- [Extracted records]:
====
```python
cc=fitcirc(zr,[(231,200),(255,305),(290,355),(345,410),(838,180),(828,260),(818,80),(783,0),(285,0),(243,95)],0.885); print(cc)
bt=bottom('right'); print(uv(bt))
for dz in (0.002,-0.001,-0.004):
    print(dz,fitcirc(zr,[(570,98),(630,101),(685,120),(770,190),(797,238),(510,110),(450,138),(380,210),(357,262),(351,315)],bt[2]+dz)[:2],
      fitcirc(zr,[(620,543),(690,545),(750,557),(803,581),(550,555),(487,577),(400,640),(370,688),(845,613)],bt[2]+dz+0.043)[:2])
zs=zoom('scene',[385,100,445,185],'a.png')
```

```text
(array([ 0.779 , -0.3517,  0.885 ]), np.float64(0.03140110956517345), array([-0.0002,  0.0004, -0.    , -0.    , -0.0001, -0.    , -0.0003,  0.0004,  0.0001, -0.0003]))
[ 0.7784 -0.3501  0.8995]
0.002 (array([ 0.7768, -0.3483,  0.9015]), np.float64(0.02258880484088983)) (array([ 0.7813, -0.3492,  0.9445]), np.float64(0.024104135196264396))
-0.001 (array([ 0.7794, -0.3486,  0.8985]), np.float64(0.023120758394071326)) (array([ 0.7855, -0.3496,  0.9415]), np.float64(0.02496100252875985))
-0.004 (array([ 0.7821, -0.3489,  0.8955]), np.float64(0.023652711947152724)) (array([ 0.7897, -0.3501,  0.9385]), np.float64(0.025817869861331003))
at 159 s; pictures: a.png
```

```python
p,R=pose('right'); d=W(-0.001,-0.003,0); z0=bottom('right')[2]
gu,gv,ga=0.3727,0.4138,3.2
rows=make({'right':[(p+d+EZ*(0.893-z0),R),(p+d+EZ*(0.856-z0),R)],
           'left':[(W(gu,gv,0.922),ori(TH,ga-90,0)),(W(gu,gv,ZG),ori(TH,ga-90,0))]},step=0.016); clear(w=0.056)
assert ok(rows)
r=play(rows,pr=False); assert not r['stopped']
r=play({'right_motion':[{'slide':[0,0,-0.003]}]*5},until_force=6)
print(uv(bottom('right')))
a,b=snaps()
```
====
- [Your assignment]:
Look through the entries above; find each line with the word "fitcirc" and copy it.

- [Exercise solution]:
cc=fitcirc(zr,[(231,200),(255,305),(290,355),(345,410),(838,180),(828,260),(818,80),(783,0),(285,0),(243,95)],0.885); print(cc)
    print(dz,fitcirc(zr,[(570,98),(630,101),(685,120),(770,190),(797,238),(510,110),(450,138),(380,210),(357,262),(351,315)],bt[2]+dz)[:2],
      fitcirc(zr,[(620,543),(690,545),(750,557),(803,581),(550,555),(487,577),(400,640),(370,688),(845,613)],bt[2]+dz+0.043)[:2])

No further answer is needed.